Plasticity in hydraulic architecture of Scots pine across Eurasia

Widespread tree species must show physiological and structural plasticity to deal with contrasting water balance conditions. To investigate these plasticity mechanisms, a meta-analysis of Pinus sylvestris L. sap flow and its response to environmental variables was conducted using datasets from across its whole geographical range. For each site, a Jarvis-type, multiplicative model was used to fit the relationship between sap flow and photosynthetically active radiation, vapour pressure deficit (D) and soil moisture deficit (SMD); and a logarithmic function was used to characterize the response of stomatal conductance (G_s) to D. The fitted parameters of those models were regressed against climatic variables to study the acclimation of Scots pine to dry/warm conditions. The absolute value of sap flow and its sensitivity to D and SMD increased with the average summer evaporative demand.
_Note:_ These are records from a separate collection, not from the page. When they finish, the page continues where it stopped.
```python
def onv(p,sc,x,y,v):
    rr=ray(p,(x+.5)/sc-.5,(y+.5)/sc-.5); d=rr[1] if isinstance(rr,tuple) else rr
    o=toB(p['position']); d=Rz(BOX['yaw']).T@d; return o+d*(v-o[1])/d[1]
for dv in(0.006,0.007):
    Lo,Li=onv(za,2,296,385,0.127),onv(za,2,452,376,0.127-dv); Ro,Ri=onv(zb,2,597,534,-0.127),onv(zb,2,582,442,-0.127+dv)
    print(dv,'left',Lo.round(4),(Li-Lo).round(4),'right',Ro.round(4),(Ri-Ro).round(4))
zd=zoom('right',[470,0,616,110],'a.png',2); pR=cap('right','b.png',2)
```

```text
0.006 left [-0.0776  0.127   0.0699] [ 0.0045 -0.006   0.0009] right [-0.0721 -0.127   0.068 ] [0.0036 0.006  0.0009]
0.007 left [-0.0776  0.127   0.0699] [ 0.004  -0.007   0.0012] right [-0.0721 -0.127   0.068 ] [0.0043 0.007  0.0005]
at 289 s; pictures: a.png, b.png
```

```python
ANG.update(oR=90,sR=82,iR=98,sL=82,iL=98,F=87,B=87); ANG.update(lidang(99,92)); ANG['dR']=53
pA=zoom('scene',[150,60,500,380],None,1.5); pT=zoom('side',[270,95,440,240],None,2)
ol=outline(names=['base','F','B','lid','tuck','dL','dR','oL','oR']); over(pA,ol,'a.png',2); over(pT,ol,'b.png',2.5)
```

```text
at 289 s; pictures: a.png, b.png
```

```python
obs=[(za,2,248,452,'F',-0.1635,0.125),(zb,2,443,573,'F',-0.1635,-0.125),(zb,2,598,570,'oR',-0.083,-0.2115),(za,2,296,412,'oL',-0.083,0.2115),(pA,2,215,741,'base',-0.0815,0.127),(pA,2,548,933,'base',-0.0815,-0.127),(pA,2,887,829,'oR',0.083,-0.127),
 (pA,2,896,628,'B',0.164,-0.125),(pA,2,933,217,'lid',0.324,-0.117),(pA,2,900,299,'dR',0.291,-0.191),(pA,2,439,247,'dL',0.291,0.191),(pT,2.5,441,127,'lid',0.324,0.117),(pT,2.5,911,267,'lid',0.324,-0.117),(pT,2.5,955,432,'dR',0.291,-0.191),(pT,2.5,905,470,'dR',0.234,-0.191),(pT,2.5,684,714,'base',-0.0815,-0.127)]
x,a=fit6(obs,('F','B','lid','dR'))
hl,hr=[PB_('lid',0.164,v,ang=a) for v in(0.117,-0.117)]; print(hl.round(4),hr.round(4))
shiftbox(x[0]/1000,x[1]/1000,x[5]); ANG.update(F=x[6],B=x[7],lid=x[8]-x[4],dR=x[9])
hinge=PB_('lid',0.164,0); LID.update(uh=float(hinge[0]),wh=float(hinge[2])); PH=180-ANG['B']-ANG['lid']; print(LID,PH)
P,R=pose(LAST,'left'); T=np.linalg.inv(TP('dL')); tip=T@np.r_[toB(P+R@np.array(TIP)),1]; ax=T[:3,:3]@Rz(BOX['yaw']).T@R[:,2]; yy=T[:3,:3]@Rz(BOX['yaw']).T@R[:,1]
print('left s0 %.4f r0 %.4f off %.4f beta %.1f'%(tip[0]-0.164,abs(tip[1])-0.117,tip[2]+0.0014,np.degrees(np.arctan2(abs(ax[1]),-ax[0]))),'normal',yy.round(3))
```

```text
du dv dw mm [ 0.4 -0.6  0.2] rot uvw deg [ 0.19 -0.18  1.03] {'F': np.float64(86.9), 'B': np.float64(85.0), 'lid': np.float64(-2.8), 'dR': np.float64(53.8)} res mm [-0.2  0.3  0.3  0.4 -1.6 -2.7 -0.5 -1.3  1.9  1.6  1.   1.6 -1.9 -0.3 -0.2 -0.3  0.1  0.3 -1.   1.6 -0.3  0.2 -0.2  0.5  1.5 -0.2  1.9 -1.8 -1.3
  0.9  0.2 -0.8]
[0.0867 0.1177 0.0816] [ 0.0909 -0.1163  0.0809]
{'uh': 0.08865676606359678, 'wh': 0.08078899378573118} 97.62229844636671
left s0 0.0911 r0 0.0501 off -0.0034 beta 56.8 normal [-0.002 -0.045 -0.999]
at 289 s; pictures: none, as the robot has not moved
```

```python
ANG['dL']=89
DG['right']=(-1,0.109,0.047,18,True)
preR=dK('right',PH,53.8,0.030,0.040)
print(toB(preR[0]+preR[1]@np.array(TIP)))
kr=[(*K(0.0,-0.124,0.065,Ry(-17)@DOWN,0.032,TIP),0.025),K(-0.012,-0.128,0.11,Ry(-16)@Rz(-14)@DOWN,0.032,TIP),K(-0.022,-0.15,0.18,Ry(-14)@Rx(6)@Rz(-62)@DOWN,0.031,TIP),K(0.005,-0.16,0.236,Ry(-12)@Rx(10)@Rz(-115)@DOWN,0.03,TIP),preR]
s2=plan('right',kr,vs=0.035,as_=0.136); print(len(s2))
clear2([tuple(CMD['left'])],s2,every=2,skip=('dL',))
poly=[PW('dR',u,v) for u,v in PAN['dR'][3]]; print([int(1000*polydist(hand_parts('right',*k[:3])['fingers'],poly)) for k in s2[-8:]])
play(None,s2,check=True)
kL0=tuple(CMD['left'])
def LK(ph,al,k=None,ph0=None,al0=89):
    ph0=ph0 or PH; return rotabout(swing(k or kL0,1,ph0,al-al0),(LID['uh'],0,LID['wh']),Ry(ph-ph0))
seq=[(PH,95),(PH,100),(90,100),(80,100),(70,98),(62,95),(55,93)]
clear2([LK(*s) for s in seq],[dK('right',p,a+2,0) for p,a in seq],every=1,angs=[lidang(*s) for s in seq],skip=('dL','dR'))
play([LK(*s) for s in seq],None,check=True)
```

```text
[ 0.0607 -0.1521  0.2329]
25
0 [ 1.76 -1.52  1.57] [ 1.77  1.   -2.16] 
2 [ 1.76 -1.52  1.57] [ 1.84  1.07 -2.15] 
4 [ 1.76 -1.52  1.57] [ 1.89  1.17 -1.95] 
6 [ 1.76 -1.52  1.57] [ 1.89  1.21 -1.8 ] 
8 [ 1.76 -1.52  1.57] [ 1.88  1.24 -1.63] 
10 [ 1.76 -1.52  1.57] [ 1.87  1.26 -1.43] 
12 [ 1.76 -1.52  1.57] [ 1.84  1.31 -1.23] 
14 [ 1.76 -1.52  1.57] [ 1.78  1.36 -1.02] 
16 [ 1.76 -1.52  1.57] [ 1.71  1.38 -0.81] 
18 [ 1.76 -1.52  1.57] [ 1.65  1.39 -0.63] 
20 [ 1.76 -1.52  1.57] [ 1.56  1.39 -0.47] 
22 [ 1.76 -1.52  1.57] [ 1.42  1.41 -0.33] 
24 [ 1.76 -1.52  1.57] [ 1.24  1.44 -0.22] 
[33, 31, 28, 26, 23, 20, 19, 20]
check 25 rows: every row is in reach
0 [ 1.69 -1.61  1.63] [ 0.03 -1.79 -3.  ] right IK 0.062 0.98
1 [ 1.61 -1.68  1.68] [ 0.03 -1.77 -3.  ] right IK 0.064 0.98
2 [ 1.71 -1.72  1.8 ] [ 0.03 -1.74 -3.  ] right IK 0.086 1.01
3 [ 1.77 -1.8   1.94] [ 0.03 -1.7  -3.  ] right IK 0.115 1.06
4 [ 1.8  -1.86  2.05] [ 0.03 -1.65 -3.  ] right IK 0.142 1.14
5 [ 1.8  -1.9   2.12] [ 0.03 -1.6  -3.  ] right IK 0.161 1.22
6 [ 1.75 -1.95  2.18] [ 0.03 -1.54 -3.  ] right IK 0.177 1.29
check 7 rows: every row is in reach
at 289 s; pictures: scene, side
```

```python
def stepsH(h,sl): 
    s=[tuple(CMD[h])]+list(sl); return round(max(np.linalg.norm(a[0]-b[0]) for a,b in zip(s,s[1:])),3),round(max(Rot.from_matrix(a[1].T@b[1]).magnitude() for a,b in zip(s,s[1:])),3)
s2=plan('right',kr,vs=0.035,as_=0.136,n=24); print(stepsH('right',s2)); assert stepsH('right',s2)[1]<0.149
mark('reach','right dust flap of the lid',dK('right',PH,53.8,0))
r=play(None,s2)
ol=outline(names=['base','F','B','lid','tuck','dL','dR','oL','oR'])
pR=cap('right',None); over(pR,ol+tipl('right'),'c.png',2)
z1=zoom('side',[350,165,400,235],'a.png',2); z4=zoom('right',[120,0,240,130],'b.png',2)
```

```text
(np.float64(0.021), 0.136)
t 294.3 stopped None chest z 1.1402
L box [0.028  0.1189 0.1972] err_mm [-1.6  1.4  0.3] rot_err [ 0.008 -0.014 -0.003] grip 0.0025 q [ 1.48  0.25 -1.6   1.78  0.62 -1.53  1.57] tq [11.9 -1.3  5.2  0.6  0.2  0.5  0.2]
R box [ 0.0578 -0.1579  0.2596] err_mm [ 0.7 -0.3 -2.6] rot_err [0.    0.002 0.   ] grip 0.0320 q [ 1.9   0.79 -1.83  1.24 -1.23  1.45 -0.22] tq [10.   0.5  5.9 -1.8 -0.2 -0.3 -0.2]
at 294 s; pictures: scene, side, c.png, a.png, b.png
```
However, relative sensitivity of G_s to D (m/G_s,ref, where m is the slope and G_s,ref is reference G_s at D = 1 kPa) did not increase with evaporative demand across populations, and transpiration per unit leaf area at a given D increased accordingly in drier/warmer climates. This physiological plasticity was linked to the previously reported climate- and size-related structural acclimation of leaf to sapwood area ratios. G_s,ref and its absolute sensitivity to D(m), tended to decrease with age/height of the trees as previously reported for other pine species. It is unclear why Scots pines have higher transpiration rates at drier/warmer sites, at the expense of lower water-use efficiency. In any case, our results suggest that these structural adjustments may not be enough to prevent lower xylem tensions at the driest sites.